Iridoid valepotriates are thermolabile and decompose easily under acid or alkaline conditions or in alcoholic solutions [34]. In this work, forced degradations (e.g., acid, alkaline, oxidation, photolysis and thermal degradation) were performed to obtain the desired compounds. The degradation pathways were estimated by LC-MS analysis (Fig 2).

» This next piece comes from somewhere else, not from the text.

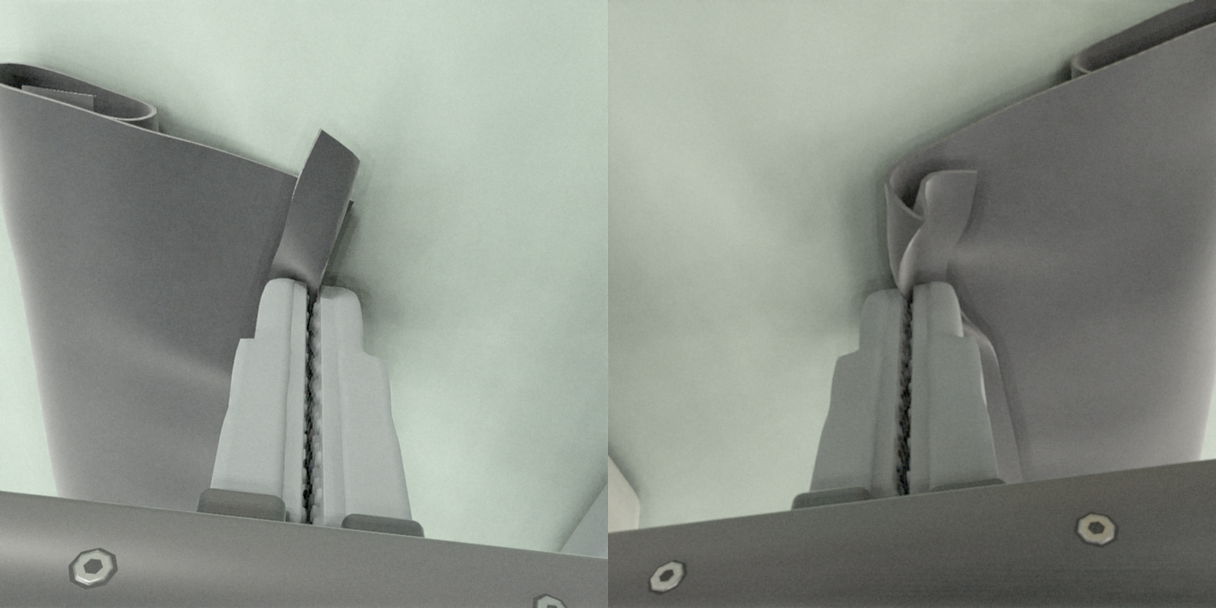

Fig 2. Schematic representation of acevaltrate degradation (AVD).

Fig 2

In the LC-MS chromatogram obtained during alkaline hydrolysis, a total of four AV degradation components were detected and identified (Fig 2B). AV showed a pseudo-molecular ion at m/z 503 [M+Na] +, and the MS/MS spectrum of the m/z 503 ion showed product ions at m/z 219, 177, 149 and 131 (S2 Fig). The degradation products from alkaline hydrolysis showed the same UV maximum absorption at approximately 256 nm, suggesting that the iridoid ring was stable during degradation [35].

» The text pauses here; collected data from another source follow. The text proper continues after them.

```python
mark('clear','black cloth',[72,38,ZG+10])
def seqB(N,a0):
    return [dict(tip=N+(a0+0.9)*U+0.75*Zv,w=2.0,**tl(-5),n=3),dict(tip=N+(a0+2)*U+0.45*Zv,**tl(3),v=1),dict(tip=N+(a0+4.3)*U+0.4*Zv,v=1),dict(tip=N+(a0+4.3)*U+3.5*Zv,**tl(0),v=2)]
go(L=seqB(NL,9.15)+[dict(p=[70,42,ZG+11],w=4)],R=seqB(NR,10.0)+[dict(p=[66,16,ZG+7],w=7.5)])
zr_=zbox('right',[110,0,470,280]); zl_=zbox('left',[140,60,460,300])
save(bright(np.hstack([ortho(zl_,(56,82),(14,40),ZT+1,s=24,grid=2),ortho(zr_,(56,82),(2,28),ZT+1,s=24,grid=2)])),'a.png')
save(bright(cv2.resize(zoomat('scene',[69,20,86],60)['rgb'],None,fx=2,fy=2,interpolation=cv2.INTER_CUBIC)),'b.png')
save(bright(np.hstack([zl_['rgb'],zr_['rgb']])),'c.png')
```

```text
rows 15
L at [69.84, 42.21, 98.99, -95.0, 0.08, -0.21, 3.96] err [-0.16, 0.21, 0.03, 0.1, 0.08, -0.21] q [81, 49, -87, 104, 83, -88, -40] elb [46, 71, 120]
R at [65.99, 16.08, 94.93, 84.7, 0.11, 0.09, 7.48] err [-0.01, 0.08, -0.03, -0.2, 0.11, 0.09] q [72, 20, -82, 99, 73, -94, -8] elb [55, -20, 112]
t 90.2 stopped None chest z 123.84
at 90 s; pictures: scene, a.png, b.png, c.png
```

AB1, the main alkaline degradation product of AV, showed a pseudo-molecular ion at m/z 461 (C22H30O9Na) in the MS spectra, which suggested that the compound was produced by cleavage of the acetyl group at AV O-1’ or O-12. The MS/MS spectra of AB1 and AB2 had almost identical predominant product ions at m/z 255 [M-C5H9O2-C5H9O]. As a consequence, AB2 was identified as a basic degradation product of AB1 with the pseudo-molecular ion at m/z 361 (C17H22O7Na) due to loss of a C5H9O2 group from AB1. AB3 had a pseudo-molecular ion at m/z 319 (C15H20O6Na), which is 42 Da less than that of AB2 due to cleavage of an acetyl group. The predominant product ion in the AB3 MS/MS spectrum was located at m/z 277 [M-H2O]. The MS spectrum of AB4 showed a pseudo-molecular ion at m/z 277 (C15H20O6Na), indicating that AB4 was the hydrolysis product of AB2 generated by loss of a C5H9O group.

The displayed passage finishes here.